Yrsa’s pins and foxes

My Soul To Take (Harper, 15.99)

Yrsa Sigurdardóttir
There is pleasure in reading a well constructed murder mystery. The beginning punctuated by minor incidents and details that seem no more than background and setting but, by the end, are crucial to the solving of the mystery.
A well written novel doesn´t trick the reader by withholding information. Instead, the evidence is there in the story and, as the story unfolds, the reader, along with the detective, can fit the pieces of the puzzle together.
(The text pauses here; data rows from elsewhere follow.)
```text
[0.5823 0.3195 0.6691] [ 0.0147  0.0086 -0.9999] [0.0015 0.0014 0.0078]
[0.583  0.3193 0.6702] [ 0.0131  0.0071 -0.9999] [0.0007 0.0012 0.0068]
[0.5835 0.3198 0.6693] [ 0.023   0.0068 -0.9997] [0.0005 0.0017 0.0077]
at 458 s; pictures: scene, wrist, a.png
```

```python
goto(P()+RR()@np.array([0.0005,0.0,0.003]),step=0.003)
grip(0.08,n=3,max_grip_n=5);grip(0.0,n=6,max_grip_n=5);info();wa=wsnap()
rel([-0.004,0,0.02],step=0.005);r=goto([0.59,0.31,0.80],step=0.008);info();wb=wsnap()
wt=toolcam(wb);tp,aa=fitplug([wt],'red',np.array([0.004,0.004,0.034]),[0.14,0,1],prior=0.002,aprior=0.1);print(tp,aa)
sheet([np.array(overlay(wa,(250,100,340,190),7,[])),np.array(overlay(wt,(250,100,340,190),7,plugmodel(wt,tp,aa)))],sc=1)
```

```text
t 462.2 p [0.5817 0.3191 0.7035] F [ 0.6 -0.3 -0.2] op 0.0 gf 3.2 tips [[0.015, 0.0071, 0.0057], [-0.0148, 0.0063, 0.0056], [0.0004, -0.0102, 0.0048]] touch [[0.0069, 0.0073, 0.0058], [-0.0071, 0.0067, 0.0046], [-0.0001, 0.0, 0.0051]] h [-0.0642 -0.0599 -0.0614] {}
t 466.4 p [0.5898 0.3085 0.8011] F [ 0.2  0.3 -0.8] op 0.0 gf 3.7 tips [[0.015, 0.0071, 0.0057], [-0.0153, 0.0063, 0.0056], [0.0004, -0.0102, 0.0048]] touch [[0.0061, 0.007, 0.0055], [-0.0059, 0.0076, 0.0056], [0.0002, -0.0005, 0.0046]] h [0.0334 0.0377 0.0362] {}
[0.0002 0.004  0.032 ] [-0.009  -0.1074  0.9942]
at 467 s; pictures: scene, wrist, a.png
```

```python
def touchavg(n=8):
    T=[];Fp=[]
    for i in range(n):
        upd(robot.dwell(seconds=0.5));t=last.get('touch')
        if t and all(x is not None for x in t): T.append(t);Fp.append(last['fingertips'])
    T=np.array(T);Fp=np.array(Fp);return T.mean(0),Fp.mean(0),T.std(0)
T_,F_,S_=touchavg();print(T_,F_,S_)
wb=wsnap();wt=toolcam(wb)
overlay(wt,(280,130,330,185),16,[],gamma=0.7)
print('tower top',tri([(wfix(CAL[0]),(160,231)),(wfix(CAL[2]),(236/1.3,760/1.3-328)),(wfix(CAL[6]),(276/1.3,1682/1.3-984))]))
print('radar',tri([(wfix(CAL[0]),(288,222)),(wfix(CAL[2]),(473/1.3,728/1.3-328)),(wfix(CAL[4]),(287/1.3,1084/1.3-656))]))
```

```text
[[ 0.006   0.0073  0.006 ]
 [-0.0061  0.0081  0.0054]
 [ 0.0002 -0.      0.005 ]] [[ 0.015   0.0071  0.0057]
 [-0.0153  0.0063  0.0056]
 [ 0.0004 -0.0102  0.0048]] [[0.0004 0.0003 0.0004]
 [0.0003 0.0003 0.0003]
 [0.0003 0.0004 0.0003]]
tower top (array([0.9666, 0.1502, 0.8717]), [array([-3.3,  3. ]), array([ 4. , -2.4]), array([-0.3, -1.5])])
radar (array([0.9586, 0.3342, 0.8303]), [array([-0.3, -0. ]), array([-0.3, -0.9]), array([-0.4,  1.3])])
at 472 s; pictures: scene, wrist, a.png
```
The skill and talent of the author is in the creating of the puzzle, in the pacing of the information, in the creating of suspense. Done right and the book is a page turner, a book a reader doesn´t want to put down.
My Soul To Take by Yrsa Sigurdardóttir fits the bill.
Her novel begins with a crime being committed in the distant past as a little girl is lowered down a hole to her death. The novel then shifts into the present in which a current murder occurs. Then a second murder occurs in the present. The murder in the distant past is known to the reader but not to the lawyer/detective.  As the original story of the little girl threads its way through the present events, it give the novel a heart. By the time we reach the end of the novel we are prepared to weep along with Lara for a tragedy that has occurred many years before
Thora Gudmundsdöttir, the lawyer with an insatiable curiosity and a determination to know why and how things happen, is an interesting type of detective. Her life is complicated by her being a single mother with two children, an ex –husband, and a German boyfriend who doesn’t speak Icelandic. Her personal relationships add both a sense of pathos and hilarity. The children, with their natural self-involvement, are not the slightest bit interested in either their mother’s work as a lawyer or as a solver  of crimes. They are more concerned with having to listen to a father who thinks he’s a great Karaoke singer.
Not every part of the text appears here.